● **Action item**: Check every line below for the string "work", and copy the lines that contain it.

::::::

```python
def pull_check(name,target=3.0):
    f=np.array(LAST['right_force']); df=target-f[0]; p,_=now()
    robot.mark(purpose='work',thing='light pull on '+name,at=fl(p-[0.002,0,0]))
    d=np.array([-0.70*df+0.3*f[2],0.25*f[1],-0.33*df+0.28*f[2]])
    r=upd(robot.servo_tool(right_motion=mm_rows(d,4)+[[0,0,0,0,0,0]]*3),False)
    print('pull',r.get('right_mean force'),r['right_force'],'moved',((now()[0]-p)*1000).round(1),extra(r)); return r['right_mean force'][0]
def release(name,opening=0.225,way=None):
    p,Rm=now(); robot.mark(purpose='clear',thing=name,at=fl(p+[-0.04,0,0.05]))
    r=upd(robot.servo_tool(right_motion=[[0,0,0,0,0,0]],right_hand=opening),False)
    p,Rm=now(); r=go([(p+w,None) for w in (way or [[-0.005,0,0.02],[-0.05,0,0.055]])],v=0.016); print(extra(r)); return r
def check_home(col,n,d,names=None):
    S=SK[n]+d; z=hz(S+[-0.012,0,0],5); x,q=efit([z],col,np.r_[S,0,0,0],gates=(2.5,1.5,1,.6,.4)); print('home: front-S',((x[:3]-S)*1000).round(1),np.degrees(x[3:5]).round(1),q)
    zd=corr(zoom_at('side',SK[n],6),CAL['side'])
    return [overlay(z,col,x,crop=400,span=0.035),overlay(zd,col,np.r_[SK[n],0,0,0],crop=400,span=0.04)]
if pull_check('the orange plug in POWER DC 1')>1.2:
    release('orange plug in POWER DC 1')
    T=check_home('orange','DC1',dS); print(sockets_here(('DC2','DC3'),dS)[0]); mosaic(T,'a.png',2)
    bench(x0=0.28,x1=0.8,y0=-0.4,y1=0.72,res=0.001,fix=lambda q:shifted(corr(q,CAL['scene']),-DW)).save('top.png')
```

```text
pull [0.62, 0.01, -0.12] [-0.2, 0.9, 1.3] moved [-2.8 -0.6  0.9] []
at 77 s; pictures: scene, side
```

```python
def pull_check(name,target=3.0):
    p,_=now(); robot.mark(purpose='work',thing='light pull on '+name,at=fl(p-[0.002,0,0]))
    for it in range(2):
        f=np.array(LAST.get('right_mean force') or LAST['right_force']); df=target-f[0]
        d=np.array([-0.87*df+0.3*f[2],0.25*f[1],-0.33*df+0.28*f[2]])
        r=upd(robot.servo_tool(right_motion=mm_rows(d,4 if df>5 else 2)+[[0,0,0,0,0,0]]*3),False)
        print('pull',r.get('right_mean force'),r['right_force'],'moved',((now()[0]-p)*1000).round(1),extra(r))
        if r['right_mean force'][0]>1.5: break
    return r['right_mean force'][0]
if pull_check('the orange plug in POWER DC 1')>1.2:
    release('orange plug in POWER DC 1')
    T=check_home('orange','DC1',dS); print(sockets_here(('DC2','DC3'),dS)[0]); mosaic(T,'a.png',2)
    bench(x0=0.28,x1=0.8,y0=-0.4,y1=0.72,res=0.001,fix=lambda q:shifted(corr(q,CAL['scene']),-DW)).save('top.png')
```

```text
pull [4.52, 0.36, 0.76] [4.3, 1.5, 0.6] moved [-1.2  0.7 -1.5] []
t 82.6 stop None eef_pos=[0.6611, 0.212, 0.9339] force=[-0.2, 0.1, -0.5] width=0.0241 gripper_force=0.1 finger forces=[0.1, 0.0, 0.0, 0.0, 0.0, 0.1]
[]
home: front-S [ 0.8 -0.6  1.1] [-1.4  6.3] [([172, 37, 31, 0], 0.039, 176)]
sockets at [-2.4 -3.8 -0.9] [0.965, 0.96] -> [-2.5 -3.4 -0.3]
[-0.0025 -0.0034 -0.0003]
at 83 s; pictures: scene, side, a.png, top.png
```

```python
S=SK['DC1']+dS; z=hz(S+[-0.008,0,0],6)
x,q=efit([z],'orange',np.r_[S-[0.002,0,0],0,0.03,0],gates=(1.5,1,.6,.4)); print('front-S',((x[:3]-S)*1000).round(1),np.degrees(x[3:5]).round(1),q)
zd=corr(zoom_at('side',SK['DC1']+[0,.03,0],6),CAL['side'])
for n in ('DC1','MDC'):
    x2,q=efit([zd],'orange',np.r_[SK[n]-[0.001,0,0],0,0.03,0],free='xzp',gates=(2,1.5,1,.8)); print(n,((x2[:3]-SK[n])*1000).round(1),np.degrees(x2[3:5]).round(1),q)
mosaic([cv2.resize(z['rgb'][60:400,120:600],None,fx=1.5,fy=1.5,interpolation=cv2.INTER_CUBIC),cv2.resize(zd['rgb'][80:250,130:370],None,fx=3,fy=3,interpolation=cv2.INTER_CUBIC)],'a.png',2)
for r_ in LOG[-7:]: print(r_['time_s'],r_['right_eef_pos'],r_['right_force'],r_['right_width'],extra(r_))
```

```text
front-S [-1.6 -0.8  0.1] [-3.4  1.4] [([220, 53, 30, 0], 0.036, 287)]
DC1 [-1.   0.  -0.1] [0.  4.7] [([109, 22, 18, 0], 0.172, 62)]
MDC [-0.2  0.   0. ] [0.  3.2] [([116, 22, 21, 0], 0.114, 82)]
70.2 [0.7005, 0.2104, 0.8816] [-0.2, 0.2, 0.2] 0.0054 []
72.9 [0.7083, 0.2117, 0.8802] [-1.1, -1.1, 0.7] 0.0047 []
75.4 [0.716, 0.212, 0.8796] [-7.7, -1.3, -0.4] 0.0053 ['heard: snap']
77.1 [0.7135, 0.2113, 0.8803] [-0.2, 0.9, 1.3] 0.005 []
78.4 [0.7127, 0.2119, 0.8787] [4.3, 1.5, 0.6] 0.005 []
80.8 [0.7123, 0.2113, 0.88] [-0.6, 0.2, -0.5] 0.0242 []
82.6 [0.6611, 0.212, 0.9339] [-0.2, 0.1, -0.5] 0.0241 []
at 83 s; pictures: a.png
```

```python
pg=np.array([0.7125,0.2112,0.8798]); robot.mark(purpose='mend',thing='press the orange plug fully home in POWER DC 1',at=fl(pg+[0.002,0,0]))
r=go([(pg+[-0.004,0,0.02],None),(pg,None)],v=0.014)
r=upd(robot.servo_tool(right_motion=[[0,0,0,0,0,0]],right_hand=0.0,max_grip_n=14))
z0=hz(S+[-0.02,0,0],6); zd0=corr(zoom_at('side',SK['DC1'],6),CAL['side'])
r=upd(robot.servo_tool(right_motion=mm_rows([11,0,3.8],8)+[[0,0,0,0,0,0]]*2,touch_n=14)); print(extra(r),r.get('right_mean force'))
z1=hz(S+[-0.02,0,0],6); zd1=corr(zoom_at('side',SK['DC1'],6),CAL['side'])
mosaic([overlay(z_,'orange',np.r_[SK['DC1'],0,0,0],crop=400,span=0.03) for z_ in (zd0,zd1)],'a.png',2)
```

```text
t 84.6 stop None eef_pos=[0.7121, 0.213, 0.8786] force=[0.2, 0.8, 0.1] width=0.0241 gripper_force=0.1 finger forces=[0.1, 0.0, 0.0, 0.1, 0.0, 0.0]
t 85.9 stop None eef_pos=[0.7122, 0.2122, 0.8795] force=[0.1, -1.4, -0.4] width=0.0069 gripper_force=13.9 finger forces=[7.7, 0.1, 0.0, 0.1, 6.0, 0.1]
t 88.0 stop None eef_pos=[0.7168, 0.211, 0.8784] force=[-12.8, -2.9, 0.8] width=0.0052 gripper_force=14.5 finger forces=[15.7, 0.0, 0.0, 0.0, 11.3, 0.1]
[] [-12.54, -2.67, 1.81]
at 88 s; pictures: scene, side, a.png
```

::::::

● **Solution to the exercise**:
    robot.mark(purpose='work',thing='light pull on '+name,at=fl(p-[0.002,0,0]))
    p,_=now(); robot.mark(purpose='work',thing='light pull on '+name,at=fl(p-[0.002,0,0]))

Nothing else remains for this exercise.